Abby Adams, Elephant Seal Docent
Volunteer Docent for 5 Years
Q: How did you become interested in serving as a docent for the Friends of the Elephant Seal?
A: My husband and I moved to Arroyo Grande in June 2012 after retirement and traveling in South America for 9 months. When telling folks about all the animals we’d seen in the Galapagos and Brazil, some asked if we’d seen “our elephant seals.” Once we saw them, we decided to visit the bluff monthly to learn more about their migrations.
Q: What is the most valuable piece of information you have learned about the Elephant Seals?
A: The migration and diving data is astounding, since what visitors often see is elephant seals sleeping on the beach.
Q: What is your favorite thing to teach visitors about the San Simeon Elephant Seal?
A: I so enjoy sharing with children and teenagers a photo of marine biologists (at Ano Nuevo) attaching electronic monitors to elephant seals; and then emphasizing the misconceptions we would have about the life of elephant seals if not for the scientists, thus encouraging students to study sea mammals and the oceans.
Q: What is the most common or popular question you receive?

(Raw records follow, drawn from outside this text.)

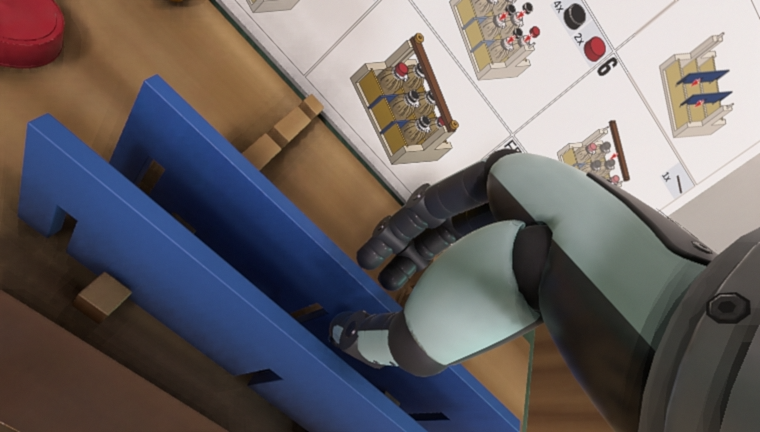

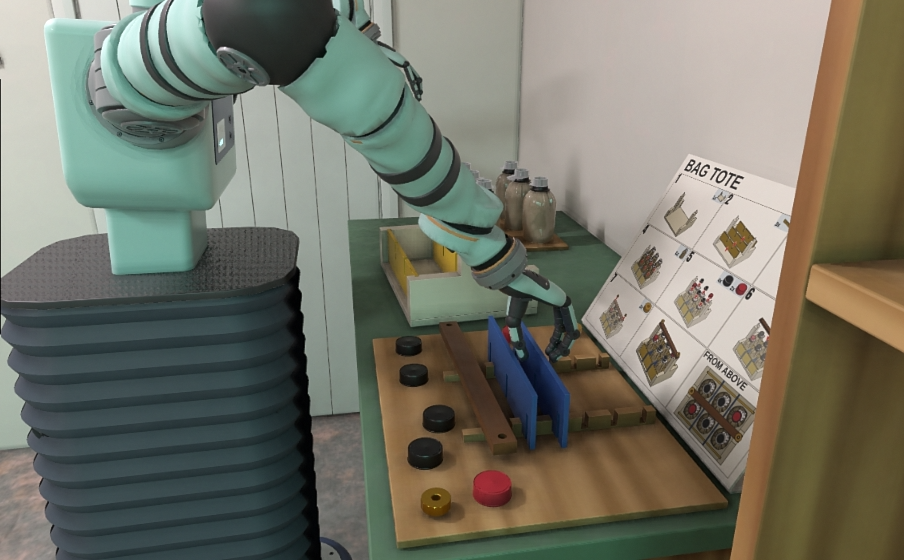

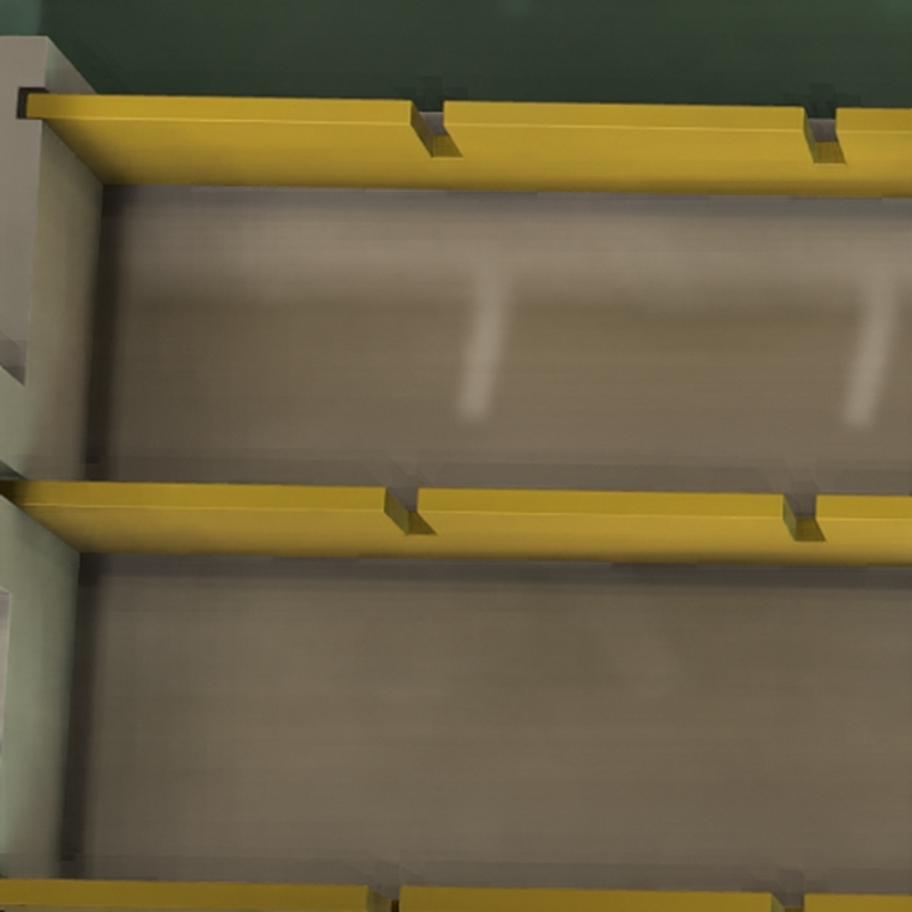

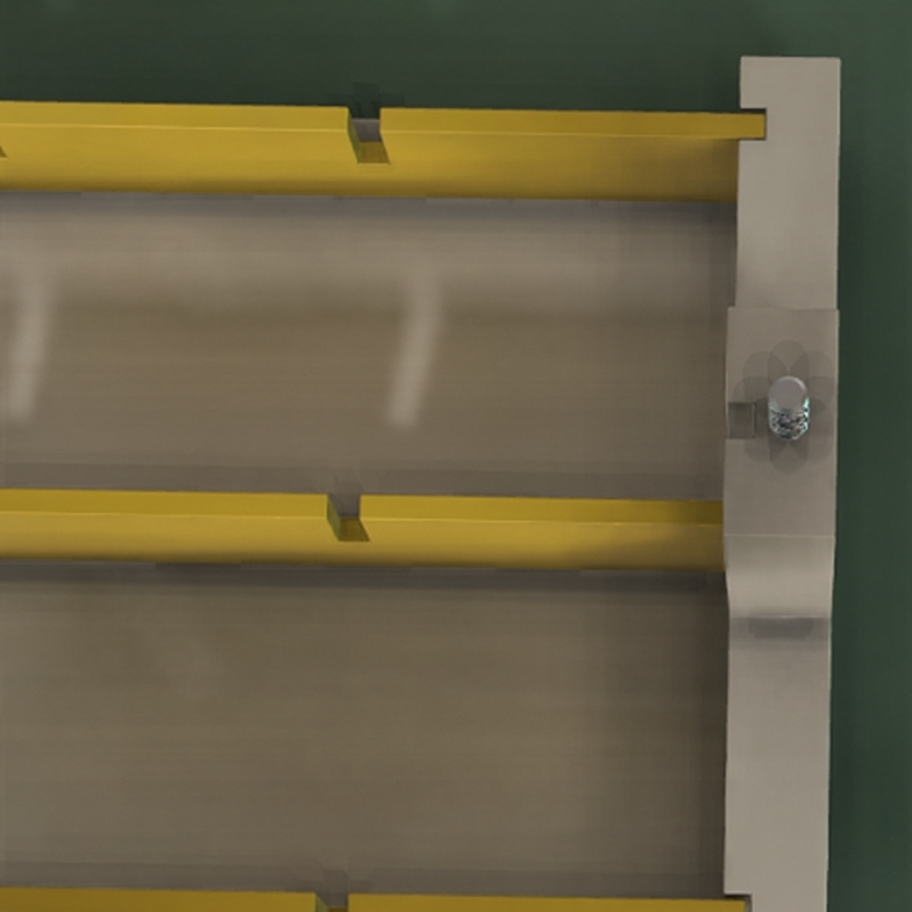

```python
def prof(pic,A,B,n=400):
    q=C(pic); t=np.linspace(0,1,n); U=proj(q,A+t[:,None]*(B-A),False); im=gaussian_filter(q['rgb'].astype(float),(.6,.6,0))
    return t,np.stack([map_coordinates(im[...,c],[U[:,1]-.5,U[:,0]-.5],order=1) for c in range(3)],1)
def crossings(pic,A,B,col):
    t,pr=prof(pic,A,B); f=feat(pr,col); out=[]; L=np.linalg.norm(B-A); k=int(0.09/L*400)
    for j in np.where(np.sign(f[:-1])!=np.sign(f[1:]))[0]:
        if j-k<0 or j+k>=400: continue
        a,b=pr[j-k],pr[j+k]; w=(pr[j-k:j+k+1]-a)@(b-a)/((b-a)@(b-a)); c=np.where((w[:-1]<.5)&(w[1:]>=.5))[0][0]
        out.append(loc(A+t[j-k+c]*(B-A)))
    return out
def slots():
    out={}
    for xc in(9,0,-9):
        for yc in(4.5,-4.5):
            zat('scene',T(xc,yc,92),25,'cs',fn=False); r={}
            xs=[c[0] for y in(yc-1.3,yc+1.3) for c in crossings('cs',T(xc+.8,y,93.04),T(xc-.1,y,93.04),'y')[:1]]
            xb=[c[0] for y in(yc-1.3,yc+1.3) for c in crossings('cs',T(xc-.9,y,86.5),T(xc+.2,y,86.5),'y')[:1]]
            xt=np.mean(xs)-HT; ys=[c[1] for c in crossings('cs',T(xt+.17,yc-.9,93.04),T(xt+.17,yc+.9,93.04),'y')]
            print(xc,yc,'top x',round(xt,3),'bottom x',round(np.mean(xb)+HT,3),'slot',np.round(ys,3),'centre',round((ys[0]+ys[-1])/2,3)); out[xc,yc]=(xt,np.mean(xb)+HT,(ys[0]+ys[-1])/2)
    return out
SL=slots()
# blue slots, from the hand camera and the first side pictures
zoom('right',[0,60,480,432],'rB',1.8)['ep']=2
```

A: When adult male elephant seals are not here (over many months) visitors ask, “Where are the elephant seals?” I explain that the smaller seals on the beach are adult female or juvenile elephant seals (not sea lions, like what I thought I was seeing when I first visited the bluff).
Q: What is the question you wish tourists would ask?
A: Where do the elephant seals go when they leave here?
Q: How many people do you guide/interact with on average?
A: On a 3-hour shift, I talk to 80—100 people.
Q: How many times per week/ per month do you volunteer as a docent?
A: Four times a month. During the school year, I also enjoy being a guide for the school groups that come to the bluff. Some students have never been to the ocean.
Q: Why is your role as a docent so important in fulfilling the mission of the Friends of Elephant Seal?
A: We are teaching and modeling “stewardship” for the ocean and marine life off our coast.
Q: What has been the most rewarding part of being a docent?
A: Meeting and talking to people from all over California, the USA, Canada, and many foreign countries. I return from my guiding quite rejuvenated from the beauty and wonder of the coast as well as from meeting interesting people.
Q: What are some of the critical milestones you’ve seen over the last 20 years since the Friends of the Elephant Seal (FES) was founded?
A: When the elephant seals started coming on the beach in 1990, visitors went down on the beach to see them. FES was formed to protect and educate the public about the seals. Thanks to FES, CALTRANS, the Hearst Corporation, and State Parks, the boardwalk and viewing area were built. Now we are the BEST place in the world to observe elephant seals.The next milestone I hope for is for funding for rest rooms and trash pick-up at the bluff. State Parks has a plan, but lack funding. It’s so sad that this beautiful national monument with over a million visitors a year does not have rest room facilities nor trash containers.
Q: What’s a secret fact about elephant seals that not many people know? Or something you wish more people knew?
A: Back in the early Spanish and American settlement days one of the reasons there were no elephant seals on California mainland beaches was that so many California Grizzlies roamed these parts. Elephant seals, with their sleepy days on the beach, would have provided quite a feast. So all the original rookeries were on islands.
Q: What else would you like to share about your role as a docent?
A: I so enjoy the folks who want to become elephant seal docents or Friends of the Elephant Seal. We share a love of animals and the sea. FES provides ongoing training including inviting re- searchers to update us on new research about sea life.